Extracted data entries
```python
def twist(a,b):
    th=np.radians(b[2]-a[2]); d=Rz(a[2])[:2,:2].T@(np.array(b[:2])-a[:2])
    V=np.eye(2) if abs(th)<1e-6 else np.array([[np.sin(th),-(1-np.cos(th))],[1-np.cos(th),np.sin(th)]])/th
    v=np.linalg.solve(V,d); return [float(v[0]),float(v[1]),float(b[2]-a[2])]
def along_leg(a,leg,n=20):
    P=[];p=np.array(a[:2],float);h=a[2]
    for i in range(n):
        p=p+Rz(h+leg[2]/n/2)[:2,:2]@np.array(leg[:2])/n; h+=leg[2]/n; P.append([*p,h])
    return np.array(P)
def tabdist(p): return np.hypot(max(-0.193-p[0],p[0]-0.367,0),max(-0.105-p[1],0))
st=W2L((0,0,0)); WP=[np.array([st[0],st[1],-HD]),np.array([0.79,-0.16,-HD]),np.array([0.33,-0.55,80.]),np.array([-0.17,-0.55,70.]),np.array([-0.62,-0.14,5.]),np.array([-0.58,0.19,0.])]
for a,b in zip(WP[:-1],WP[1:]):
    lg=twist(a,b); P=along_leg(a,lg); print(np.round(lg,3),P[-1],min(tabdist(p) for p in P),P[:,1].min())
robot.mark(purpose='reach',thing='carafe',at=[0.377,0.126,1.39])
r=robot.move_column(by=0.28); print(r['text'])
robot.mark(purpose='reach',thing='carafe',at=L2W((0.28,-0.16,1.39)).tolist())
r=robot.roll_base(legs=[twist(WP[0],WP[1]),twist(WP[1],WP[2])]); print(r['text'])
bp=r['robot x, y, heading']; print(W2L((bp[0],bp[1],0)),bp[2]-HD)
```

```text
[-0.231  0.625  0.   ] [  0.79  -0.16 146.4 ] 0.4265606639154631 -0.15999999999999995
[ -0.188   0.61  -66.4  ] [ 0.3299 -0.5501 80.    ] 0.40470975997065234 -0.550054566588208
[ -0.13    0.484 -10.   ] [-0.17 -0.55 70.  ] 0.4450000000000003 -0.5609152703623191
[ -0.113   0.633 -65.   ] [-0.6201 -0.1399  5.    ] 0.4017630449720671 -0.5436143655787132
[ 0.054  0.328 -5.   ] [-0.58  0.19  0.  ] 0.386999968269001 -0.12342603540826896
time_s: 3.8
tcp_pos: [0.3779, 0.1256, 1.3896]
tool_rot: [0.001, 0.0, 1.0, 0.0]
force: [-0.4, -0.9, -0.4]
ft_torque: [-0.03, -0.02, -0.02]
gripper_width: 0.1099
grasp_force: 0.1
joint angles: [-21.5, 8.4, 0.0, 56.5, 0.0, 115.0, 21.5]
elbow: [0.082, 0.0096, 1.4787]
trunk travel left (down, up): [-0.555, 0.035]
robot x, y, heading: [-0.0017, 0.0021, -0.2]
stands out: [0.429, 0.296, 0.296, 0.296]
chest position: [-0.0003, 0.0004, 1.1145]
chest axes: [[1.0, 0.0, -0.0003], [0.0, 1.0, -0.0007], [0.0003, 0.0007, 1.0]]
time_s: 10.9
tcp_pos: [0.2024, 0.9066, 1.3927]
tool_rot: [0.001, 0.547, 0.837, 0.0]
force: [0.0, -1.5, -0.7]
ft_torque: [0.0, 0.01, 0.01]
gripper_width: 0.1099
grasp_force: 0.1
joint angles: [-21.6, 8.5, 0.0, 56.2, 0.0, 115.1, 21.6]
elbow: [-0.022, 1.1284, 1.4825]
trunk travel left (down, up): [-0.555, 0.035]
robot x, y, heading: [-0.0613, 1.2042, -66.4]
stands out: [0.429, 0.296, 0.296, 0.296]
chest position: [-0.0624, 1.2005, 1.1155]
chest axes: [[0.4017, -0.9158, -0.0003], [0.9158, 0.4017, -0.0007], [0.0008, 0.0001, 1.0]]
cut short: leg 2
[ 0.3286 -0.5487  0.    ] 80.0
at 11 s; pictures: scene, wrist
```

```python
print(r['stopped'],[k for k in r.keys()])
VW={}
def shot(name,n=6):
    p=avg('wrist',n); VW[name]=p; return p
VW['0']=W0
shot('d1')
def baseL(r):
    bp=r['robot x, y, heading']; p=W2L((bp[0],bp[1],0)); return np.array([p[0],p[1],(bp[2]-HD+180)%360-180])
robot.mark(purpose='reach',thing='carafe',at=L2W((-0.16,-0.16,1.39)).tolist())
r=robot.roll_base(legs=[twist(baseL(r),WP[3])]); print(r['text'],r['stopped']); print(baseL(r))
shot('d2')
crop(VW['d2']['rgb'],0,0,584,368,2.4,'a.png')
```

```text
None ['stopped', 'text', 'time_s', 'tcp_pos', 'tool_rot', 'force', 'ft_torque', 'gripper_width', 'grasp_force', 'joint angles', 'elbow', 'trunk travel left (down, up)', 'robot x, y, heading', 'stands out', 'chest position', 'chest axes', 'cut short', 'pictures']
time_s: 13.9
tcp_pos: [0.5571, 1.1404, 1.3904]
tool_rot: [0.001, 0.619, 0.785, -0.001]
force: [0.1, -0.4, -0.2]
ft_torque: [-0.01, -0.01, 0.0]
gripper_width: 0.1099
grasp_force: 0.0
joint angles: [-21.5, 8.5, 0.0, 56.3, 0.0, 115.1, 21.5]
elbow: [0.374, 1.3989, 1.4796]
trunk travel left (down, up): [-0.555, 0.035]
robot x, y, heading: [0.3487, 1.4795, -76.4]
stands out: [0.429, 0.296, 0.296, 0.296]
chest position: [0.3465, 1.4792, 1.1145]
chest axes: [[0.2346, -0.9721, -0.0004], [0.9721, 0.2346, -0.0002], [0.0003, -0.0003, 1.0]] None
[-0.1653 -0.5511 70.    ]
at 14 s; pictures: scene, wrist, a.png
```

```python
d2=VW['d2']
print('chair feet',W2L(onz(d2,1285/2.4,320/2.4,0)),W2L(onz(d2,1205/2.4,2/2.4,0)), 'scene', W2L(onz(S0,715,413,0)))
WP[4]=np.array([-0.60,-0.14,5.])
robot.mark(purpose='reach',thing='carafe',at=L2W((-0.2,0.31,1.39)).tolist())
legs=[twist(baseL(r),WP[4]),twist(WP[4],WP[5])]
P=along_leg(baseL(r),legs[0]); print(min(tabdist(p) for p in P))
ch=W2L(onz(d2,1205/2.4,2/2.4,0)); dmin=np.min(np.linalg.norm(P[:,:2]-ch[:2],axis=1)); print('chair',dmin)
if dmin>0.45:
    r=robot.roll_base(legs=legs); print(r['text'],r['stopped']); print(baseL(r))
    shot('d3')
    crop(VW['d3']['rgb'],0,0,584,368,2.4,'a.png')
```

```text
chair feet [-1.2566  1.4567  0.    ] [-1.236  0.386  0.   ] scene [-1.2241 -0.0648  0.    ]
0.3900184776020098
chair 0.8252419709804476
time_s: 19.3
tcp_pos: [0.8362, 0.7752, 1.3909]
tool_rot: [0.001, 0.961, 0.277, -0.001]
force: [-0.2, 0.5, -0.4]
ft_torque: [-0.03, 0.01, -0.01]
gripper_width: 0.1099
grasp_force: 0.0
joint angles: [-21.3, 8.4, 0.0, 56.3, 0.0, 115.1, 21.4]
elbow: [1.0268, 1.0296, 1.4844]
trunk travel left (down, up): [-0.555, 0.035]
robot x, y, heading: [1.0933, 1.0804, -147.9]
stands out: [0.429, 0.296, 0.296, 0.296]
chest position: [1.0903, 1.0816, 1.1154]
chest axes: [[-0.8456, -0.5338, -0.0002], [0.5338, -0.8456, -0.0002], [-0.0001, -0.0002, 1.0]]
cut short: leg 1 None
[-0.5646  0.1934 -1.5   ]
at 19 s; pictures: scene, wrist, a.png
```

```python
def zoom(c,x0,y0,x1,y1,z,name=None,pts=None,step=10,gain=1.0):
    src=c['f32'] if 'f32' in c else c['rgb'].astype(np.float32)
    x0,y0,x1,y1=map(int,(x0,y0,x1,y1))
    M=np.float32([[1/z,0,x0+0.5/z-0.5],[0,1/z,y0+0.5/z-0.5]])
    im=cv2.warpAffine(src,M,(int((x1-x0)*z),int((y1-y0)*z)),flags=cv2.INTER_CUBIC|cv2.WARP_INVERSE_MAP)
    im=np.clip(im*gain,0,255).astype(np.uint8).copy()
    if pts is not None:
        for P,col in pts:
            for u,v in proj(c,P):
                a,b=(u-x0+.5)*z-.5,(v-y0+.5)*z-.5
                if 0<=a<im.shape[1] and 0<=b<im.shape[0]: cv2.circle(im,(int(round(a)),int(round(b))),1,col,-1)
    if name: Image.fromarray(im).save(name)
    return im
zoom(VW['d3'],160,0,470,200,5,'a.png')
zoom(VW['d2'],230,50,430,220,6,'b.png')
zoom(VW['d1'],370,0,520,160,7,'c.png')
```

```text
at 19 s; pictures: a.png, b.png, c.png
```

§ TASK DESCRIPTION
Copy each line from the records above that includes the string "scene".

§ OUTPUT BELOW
at 11 s; pictures: scene, wrist
at 14 s; pictures: scene, wrist, a.png
print('chair feet',W2L(onz(d2,1285/2.4,320/2.4,0)),W2L(onz(d2,1205/2.4,2/2.4,0)), 'scene', W2L(onz(S0,715,413,0)))
chair feet [-1.2566  1.4567  0.    ] [-1.236  0.386  0.   ] scene [-1.2241 -0.0648  0.    ]
at 19 s; pictures: scene, wrist, a.png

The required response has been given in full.